There are sharp points though on the other three sides, so I took a length of electrical tape and covered those sides. You can see that in the picture.
It may be that my tape is too old, it didn’t like to stick well. You may want to try other types of tape. All its there for is to protect against sharp points.
There you can see the finished filter elements.
Now lets put the two together into a functional mask.
(yes, I’ve cut my hair.)
First thing is to take the tights and turn them inside out. Pull it over your head, with the waist band at the top.
(sorry this picture is a bit blurry)
Settle it so the elastic band is on your nose, then take one of the filter elements and place it on the mask with the fold at the top.
(it should be a bit higher but don’t worry, it settles once you cover it.)
Take the lower part of the tights, and pull it up and over the filter element.
Then pull the excess up and tuck it under the elastic waist band, pulling it up until the filter element rests at the top of the mask.
Tuck the other material of the tights around your head and into the back and pull out any folds in the front to maximize airflow.
I forgot to take my goggles up with me for the photos.
Now, yes there are some air gaps around the top and bottom. The ones at top should go away once you put your goggles on.
Surprisingly, its pretty easy to breath through. I don’t know if that means I’m not getting much protection or what.

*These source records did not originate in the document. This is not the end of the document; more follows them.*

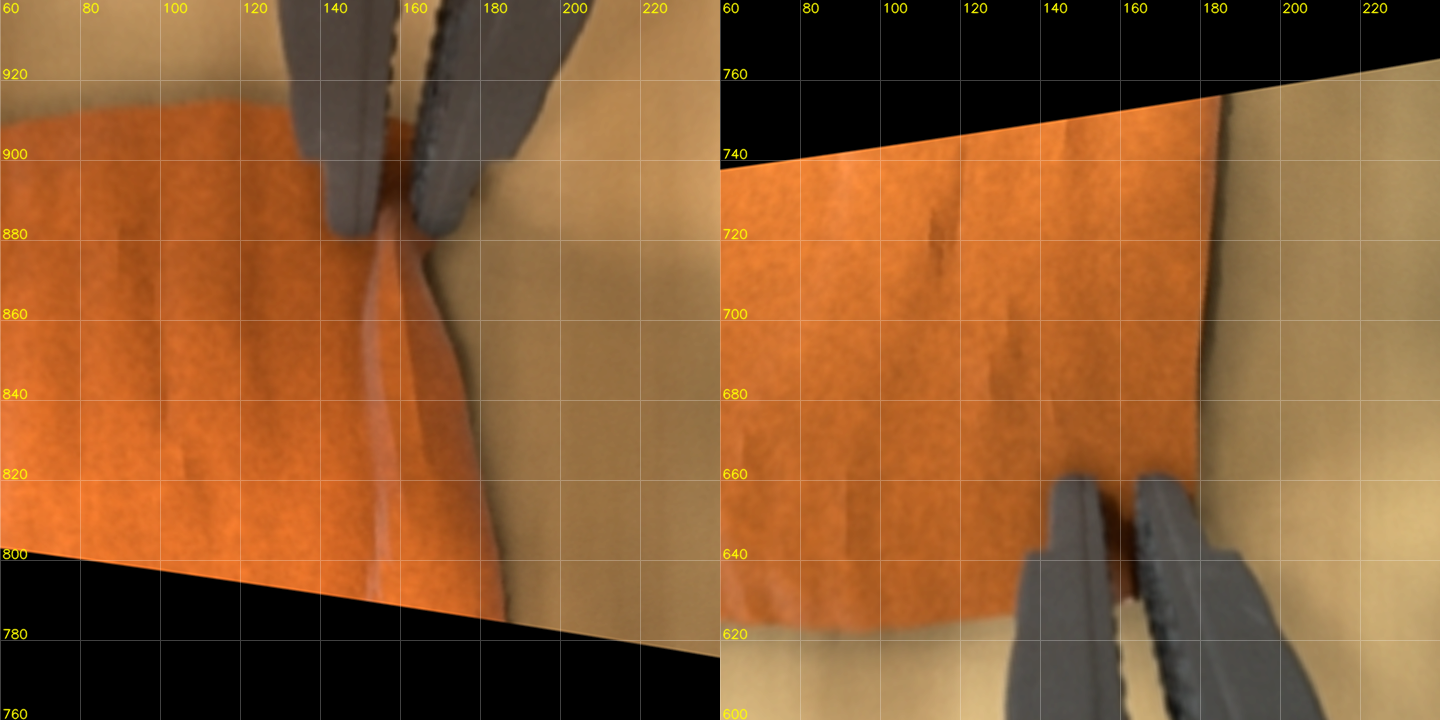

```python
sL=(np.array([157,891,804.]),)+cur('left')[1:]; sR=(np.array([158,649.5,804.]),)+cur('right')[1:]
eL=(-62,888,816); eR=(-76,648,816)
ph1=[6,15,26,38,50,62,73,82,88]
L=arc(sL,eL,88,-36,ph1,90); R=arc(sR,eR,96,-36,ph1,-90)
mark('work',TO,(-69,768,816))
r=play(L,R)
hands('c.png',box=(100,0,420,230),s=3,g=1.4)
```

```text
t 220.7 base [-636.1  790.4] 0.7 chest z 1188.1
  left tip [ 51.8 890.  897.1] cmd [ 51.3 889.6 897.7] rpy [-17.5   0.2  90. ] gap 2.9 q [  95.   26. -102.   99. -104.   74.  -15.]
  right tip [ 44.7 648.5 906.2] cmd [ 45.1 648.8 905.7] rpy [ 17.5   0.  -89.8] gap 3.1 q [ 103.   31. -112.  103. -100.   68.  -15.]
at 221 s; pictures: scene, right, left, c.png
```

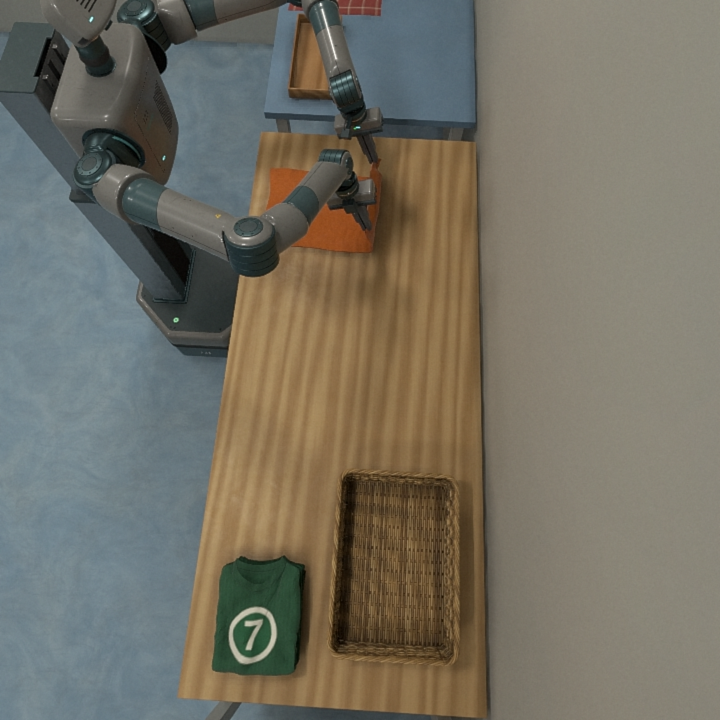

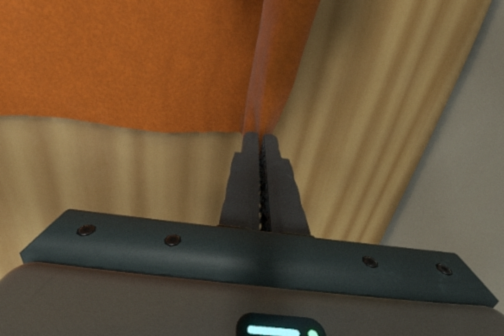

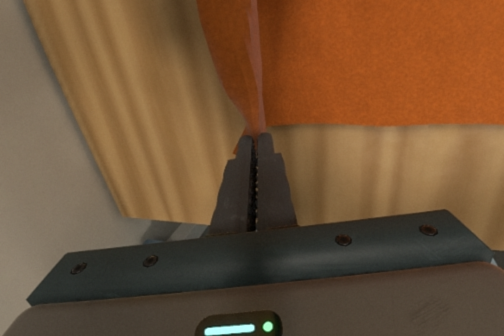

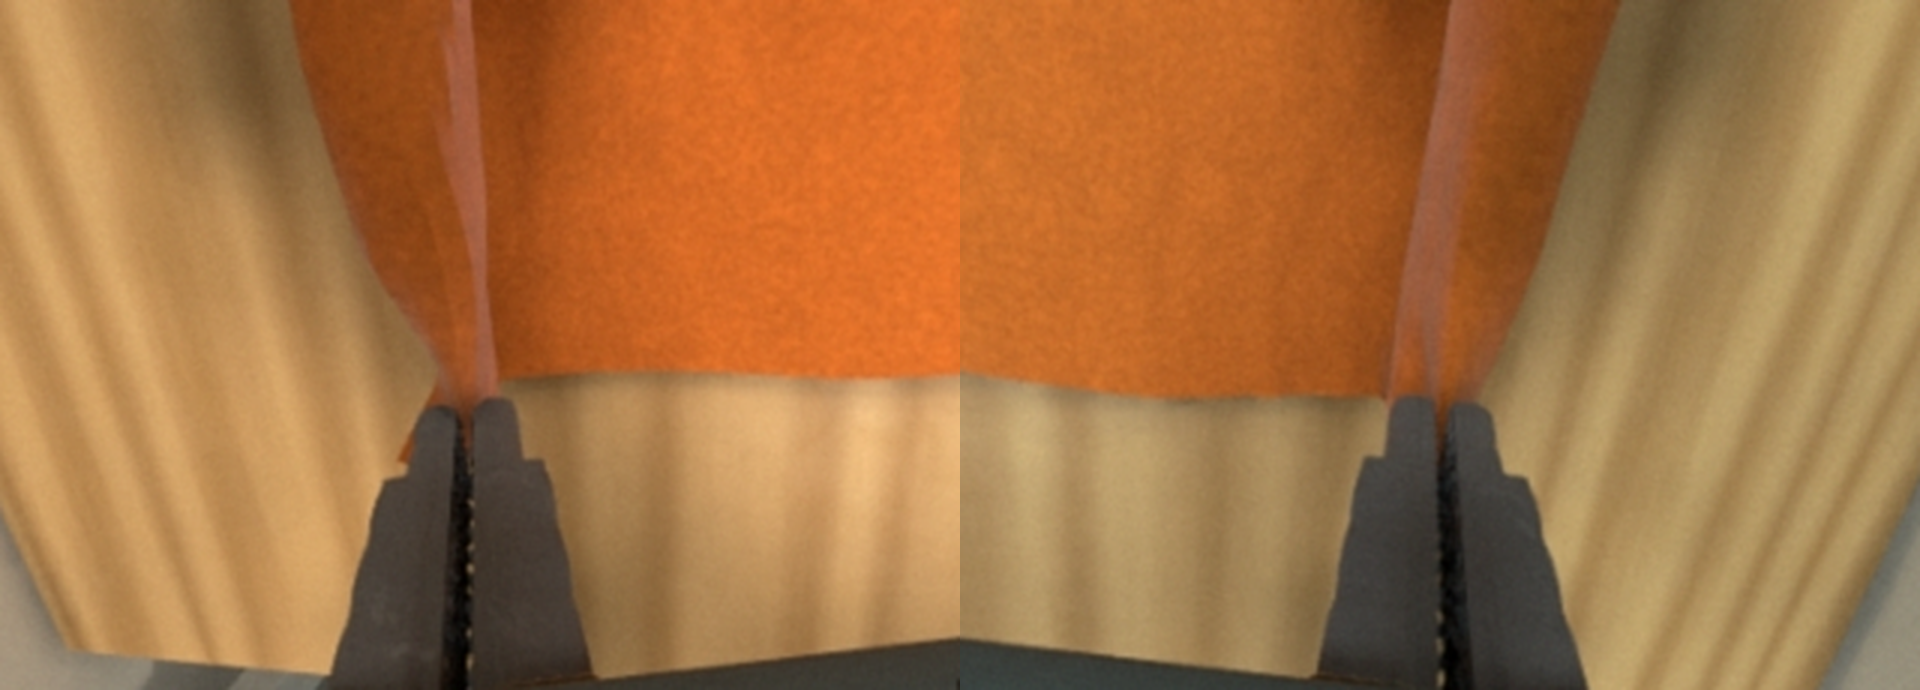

To remove the mask, first unroll the outer layer of the cloth. I would roll it down, rather than push it onto my neck, since the outer layer is contaminated from droplets.
Once the filter element is exposed, remove it and dispose of it. I wouldn’t reuse these unless you were tight on money, though you could heat disinfect as long as you removed the tap.
With the filter element removed, roll the mask up so the outer layer was inside the inner layer, then pull it over your head. That way you shouldn’t contaminate your face.
Wash the fabric layer or chemically disinfect it.
Ok, that’s 36 masks for about $36-40US ($20 for the filter elements and $16 for two pair of tights), or about $1 a mask. Though you could make more filter elements for about 60 cents each after that.
Feel free to change or modify this as needed. And if anyone is good at making videos, please make on of this and put it on Youtube to share.
Thank you so much for this. I am extremely grateful for all your posts, and especially this one! I look for your posts on each topic!
In comments on another forum (FB DIY Masks), concerns were raised about the filter material, especially whether it is fiberglass.
First, I don’t know. The manufacturer says its a “special formulated material”.
I’ve looked around about fiberglass and filters and the best I’ve been able to tell is that fiberglass filters are typically used in cheaper older filters, the kind that are flat. The newer larger pleated filters are usually a treated paper composite.
Also, this design doesn’t have your skin against the filter, but a cloth layer between it and you. Though the knit size is pretty large.
Bottom line, its a question of filter efficiency versus health risks on short term exposure.